To realize this artistic experience is to look at the art object from a Buddhist or Chinese point of view. When we go through a museum, we say that we are "looking" at art. In Chinese, we say that we are "touring" the painting, or the work of art. The Western way makes the art piece separate from us. We are outsiders looking at a different reality. For the Chinese, the art piece is a place we can travel to and through. It is part of our very existence, of our reality. The large works at Tun-huang are not meant to keep us out as an observer, but to draw us in as a participant. This is the inter-activeness of Buddhism and Karla's art.

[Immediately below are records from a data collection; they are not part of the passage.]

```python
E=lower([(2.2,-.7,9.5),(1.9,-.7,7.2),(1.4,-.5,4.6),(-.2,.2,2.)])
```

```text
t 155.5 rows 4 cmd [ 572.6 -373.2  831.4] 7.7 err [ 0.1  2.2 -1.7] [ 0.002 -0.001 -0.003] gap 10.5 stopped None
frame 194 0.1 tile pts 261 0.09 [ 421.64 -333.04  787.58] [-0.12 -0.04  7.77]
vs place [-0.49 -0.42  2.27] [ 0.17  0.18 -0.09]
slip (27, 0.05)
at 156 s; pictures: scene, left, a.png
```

The most transformative use of the Buddhist sense of sequential change is expressed in Karla's sculpture cum scroll, The Spirit of Giving and Receiving. A brown box, which functions much like a miniature grotto, eventually opens up revealing a scroll which pulls don onto the ground. On top of the box are three sculptures: two are of women who have their hands positioned in a Buddhist pose-one hand cupped which symbolizes receiving, and one flat which symbolizes giving. Between them is a pregnant woman who combines within her the sacred act of gathering and delivering life. The expectant mother is standing on a sculpted foot. In Chinese the word for "foot" has many meanings: "ample" and "sufficient." It also means "tripod" suggesting here the relationship among husband, wife, and child. And as a compound word with "moon" it means the birth of a child after normal gestation.

When the doors to the box open, we see the story of childhood and adulthood. Unraveling from the scroll is a story of family and the essence of the natural world. This world matches the painting in the background which is lush with green foliage, and pink flowers. In the far distance, like a Chinese painting, there is a vague sense of human habitat.

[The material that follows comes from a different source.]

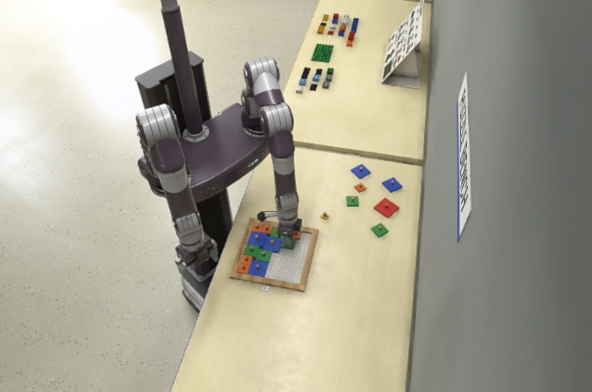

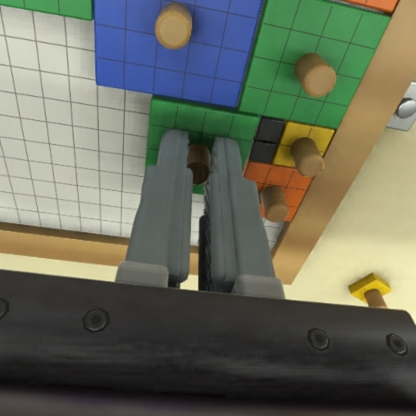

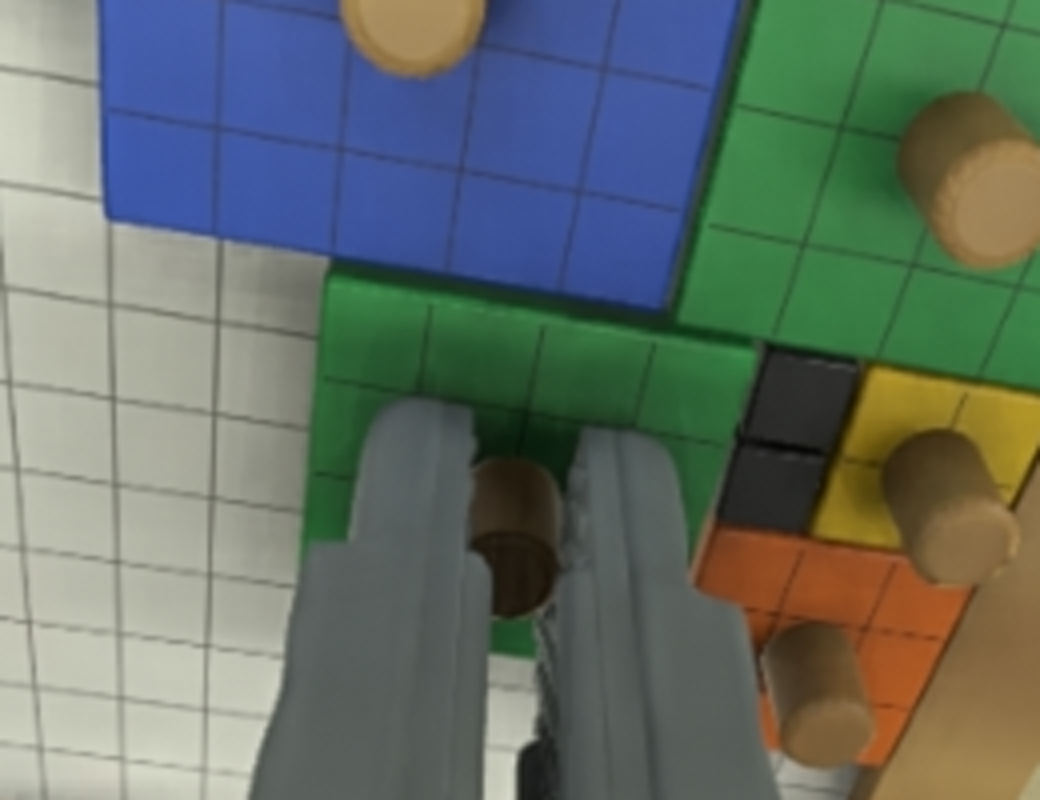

In Karla's conception, art is more than physical, it is transcending, interactive, and moving. We become part of the art. And our trip into the art transforms us, and provides us with a more intense view of our own reality and environment.

Karla's interpretation of the sacred female draws heavily from the Buddhist angels. At Tun-huang they are free flying spirits, draped in flimsy silk robes, and expressive in the motions of their large hands and airborne feet. The angels are released from their own physicality - they achieve penetration into a spiritual and emotional existence. But these are not just spiritual messengers in flight.

Their large hands and feet provide dynamic and somatic points of sensation. Theses magnified extensions of the body are poised to touch heaven, the earth, ourselves. They are the points of creation. They mimic Michelangelo's fresco where God creates Adam by transmitting life through the contact of fingertips. Just look at Karla's mother and child in The Four Seasons, to note the non-anatomical extension of the left arm with a huge hand that holds the heel of her baby between two outstretched fingers. The hands and feet are clearly the points of life in the fresco.

Bringing the Silk Road to Minnesota

The Buddhist goddess of Mercy, Kuanyin, is Karla's inspiration for all of her paintings. In an interview with Karla, she likens this Buddhist spirit with the Renaissance paintings of the Madonna. It is not in the physical representation that she finds similarities. Rather it is in the rhythmic movement of the body - downcast eyes, position of the head, and a sense of fluidity in the body posture - that she discovers a balance between the elasticity and containment of the human form, a sense of giving and receiving.

For some religions viewers, Karla's nudes may seem jarring. But it is necessary to realize that the paintings reveal a sensuality without desire, emotions without fulfillment, speculation without action, and an engine for curiosity and discovery.

Karla Ness's contribution to this Sacred Arts Exhibition Series provides a revitalized connection to and discovery of the art of the Silk Road. Her art encourages us to incorporate the world's experiences in our own visions of the sacredness of life.